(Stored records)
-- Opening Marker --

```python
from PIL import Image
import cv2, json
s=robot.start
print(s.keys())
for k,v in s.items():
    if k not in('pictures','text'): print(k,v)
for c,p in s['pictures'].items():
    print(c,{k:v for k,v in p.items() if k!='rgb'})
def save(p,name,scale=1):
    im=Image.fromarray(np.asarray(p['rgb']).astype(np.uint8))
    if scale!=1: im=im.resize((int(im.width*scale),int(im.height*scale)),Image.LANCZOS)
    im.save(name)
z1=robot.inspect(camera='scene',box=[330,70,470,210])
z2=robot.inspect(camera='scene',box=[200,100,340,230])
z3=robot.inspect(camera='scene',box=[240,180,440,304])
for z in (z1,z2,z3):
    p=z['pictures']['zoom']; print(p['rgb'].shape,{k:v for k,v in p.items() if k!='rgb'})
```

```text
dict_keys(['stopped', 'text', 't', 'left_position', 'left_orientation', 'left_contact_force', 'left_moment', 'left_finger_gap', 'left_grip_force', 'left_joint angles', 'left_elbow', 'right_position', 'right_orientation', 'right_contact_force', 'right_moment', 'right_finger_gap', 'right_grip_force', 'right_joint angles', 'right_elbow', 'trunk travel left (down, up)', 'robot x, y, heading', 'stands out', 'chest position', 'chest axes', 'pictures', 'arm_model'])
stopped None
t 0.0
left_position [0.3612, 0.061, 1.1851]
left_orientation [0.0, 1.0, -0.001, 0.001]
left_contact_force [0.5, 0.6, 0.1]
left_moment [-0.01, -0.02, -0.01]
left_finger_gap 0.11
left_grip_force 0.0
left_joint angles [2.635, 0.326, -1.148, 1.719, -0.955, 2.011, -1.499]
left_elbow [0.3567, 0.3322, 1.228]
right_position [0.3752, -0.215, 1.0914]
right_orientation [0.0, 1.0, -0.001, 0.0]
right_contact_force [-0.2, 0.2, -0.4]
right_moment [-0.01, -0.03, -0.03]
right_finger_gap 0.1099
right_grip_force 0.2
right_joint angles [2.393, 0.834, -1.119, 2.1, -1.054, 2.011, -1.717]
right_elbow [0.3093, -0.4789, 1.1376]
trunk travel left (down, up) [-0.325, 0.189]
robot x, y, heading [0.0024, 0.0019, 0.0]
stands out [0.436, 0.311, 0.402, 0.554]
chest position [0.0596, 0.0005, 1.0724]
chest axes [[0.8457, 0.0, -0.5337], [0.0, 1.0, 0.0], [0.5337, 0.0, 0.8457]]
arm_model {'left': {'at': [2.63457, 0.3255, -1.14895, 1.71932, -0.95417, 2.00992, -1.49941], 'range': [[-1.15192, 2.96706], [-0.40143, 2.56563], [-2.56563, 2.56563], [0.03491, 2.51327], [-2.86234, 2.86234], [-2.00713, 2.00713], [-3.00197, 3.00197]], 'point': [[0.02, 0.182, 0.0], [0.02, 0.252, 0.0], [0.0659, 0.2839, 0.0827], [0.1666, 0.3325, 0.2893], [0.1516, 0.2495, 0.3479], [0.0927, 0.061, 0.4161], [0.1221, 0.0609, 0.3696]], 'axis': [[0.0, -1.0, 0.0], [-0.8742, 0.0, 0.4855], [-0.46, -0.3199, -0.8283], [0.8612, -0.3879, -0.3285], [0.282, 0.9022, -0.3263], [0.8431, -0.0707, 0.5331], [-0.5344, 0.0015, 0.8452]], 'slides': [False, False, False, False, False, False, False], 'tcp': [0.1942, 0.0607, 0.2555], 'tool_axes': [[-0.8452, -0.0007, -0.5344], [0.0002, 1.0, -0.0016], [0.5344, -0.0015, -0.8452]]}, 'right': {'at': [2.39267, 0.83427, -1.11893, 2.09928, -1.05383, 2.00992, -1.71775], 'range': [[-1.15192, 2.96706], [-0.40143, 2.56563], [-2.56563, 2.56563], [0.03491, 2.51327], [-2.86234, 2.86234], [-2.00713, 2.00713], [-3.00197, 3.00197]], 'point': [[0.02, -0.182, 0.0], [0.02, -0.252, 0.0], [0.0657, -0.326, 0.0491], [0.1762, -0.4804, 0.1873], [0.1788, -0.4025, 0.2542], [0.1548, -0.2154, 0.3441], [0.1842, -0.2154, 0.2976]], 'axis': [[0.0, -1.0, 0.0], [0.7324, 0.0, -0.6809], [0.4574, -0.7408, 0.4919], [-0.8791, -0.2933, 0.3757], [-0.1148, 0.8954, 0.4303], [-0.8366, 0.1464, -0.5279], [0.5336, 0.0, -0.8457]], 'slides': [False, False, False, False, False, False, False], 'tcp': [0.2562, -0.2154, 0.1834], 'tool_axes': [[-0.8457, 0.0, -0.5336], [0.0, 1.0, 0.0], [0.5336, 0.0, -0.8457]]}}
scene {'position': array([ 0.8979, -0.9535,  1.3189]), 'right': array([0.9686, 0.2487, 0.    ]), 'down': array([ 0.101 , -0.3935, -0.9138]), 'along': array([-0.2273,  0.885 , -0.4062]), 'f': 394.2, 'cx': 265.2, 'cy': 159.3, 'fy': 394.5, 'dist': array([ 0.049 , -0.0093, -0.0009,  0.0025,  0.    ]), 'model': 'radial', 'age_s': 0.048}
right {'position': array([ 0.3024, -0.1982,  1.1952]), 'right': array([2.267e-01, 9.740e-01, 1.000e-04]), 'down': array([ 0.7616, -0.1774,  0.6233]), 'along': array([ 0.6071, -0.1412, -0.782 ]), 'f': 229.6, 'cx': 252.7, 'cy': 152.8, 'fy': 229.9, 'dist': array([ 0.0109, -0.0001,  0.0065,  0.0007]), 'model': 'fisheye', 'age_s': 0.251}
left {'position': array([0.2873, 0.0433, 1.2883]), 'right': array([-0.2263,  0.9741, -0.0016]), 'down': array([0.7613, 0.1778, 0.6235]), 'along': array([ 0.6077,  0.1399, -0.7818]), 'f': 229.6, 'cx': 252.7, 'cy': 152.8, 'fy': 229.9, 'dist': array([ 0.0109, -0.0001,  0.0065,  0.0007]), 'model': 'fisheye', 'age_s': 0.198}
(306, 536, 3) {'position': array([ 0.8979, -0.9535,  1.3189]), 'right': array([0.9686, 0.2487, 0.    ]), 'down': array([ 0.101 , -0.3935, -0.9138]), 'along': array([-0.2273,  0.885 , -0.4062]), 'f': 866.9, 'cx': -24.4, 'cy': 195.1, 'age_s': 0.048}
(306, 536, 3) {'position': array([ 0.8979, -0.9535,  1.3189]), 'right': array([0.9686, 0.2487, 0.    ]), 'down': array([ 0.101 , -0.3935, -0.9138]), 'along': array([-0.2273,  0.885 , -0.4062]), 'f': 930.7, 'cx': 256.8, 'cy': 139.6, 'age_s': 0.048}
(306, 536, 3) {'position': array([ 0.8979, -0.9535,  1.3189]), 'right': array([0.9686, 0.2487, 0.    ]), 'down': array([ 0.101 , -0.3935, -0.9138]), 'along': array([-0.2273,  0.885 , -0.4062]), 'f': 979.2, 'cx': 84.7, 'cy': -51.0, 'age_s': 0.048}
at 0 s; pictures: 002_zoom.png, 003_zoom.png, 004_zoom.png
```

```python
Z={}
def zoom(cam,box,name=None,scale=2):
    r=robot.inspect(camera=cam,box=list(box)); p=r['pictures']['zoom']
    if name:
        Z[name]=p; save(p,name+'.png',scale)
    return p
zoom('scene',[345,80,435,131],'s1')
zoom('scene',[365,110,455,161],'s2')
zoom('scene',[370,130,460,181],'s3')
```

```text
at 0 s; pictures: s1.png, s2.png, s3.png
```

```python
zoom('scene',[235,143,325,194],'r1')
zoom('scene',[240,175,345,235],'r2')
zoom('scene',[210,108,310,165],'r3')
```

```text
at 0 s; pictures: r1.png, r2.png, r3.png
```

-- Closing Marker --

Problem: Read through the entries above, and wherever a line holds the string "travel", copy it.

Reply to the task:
dict_keys(['stopped', 'text', 't', 'left_position', 'left_orientation', 'left_contact_force', 'left_moment', 'left_finger_gap', 'left_grip_force', 'left_joint angles', 'left_elbow', 'right_position', 'right_orientation', 'right_contact_force', 'right_moment', 'right_finger_gap', 'right_grip_force', 'right_joint angles', 'right_elbow', 'trunk travel left (down, up)', 'robot x, y, heading', 'stands out', 'chest position', 'chest axes', 'pictures', 'arm_model'])
trunk travel left (down, up) [-0.325, 0.189]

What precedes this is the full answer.